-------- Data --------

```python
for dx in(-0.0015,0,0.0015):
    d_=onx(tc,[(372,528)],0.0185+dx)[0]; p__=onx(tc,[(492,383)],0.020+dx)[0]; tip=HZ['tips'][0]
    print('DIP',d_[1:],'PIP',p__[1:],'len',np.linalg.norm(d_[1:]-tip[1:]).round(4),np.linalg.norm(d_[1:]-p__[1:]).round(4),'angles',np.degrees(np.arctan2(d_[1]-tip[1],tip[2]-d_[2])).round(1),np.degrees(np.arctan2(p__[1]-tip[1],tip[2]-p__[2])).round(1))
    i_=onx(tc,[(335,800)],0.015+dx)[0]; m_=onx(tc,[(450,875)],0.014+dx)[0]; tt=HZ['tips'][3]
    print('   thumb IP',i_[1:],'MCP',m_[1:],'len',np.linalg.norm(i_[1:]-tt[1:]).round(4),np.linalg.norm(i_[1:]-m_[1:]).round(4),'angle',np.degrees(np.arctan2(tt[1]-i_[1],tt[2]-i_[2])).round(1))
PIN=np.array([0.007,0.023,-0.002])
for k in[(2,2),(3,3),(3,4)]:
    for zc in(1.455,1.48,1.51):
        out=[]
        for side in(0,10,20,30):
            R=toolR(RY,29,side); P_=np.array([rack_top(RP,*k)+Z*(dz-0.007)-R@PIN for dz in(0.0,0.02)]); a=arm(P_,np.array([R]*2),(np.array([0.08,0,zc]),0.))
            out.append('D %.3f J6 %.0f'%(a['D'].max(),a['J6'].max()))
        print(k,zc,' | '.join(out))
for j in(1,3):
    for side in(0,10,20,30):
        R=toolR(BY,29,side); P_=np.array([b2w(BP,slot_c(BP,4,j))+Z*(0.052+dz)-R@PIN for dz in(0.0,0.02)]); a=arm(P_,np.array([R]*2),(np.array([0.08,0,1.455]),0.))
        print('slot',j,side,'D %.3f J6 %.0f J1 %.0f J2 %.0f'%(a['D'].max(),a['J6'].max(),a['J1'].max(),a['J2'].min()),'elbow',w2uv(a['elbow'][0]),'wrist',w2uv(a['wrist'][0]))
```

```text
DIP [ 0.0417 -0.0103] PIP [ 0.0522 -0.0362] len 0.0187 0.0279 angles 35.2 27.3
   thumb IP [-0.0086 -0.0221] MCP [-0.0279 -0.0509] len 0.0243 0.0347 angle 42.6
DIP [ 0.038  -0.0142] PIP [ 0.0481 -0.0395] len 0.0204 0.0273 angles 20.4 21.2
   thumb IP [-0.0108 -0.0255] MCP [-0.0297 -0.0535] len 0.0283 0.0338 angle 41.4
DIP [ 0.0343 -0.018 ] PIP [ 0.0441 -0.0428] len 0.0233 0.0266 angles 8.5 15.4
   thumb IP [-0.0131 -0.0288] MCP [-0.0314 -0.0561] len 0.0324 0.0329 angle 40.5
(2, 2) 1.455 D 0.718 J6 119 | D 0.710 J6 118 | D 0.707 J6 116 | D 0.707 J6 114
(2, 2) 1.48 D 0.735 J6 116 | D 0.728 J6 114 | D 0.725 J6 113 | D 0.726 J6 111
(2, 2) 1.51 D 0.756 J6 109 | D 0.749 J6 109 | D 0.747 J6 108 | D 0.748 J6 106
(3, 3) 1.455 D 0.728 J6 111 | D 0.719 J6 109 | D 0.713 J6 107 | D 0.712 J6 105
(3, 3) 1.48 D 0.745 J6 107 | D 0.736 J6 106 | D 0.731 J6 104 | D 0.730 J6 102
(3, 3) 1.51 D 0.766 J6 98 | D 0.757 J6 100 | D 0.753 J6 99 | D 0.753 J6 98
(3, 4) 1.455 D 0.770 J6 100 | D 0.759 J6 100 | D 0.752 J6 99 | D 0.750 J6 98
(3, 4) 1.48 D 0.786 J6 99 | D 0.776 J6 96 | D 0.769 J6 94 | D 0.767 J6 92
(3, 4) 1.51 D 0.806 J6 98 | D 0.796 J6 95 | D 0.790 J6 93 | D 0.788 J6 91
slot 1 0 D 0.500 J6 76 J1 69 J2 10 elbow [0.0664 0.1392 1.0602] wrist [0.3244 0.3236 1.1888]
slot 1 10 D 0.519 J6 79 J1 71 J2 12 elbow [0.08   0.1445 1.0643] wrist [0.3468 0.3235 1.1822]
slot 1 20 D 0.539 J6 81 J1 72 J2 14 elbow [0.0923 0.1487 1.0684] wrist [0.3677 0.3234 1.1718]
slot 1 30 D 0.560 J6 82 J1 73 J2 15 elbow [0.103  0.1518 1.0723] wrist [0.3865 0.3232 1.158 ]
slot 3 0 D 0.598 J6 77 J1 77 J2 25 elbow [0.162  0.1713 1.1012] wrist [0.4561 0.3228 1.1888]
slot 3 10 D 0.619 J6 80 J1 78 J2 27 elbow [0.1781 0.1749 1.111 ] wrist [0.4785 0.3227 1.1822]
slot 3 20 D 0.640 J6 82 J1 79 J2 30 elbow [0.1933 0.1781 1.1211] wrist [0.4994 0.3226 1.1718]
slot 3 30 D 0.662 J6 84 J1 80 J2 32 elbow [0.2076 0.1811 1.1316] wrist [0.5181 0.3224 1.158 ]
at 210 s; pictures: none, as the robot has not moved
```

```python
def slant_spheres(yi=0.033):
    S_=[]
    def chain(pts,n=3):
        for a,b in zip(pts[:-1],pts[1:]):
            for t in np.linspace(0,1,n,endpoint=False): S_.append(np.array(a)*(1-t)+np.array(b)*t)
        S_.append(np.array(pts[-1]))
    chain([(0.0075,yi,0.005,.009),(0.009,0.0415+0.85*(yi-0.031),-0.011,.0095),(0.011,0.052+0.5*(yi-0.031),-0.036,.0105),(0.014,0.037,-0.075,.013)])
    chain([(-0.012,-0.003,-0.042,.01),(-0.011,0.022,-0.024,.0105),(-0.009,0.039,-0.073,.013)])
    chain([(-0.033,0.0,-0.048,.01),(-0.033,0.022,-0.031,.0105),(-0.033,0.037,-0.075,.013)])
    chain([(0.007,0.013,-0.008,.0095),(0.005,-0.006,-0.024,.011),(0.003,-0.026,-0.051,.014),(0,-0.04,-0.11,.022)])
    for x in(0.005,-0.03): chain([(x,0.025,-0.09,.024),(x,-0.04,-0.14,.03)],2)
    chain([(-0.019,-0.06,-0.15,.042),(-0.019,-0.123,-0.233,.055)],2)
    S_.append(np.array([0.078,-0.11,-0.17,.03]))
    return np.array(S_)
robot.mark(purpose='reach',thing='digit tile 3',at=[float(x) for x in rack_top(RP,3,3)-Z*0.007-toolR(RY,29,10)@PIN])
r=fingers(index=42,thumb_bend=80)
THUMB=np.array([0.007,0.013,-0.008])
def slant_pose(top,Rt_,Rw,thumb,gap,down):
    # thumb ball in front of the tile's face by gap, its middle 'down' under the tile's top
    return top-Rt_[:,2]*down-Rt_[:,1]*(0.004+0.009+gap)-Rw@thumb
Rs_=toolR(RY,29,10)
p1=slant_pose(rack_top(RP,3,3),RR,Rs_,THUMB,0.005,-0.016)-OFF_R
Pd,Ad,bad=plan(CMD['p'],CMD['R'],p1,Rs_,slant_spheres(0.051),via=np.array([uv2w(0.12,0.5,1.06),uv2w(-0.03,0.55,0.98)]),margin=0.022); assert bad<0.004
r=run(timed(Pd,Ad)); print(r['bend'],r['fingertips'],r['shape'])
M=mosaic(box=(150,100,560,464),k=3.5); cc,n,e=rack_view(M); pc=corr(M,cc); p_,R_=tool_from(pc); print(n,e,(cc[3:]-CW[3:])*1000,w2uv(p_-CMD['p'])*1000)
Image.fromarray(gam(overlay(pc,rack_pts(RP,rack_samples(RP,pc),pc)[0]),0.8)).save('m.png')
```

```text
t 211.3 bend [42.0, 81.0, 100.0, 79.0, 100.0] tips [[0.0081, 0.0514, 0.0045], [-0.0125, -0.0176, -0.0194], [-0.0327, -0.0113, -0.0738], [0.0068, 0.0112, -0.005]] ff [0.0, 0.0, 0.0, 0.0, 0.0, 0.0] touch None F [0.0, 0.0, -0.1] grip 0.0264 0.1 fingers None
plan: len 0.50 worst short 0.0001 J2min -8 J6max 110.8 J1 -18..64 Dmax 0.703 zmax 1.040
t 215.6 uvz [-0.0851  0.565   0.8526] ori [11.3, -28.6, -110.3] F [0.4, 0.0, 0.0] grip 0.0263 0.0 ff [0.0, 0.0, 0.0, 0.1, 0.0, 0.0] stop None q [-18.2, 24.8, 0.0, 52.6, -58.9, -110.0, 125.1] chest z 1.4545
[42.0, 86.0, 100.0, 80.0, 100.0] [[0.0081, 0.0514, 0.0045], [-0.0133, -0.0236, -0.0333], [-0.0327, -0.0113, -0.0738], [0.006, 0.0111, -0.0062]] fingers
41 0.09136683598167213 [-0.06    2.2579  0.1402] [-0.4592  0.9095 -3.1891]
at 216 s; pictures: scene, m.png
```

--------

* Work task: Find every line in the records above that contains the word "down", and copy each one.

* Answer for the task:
def slant_pose(top,Rt_,Rw,thumb,gap,down):
    # thumb ball in front of the tile's face by gap, its middle 'down' under the tile's top
    return top-Rt_[:,2]*down-Rt_[:,1]*(0.004+0.009+gap)-Rw@thumb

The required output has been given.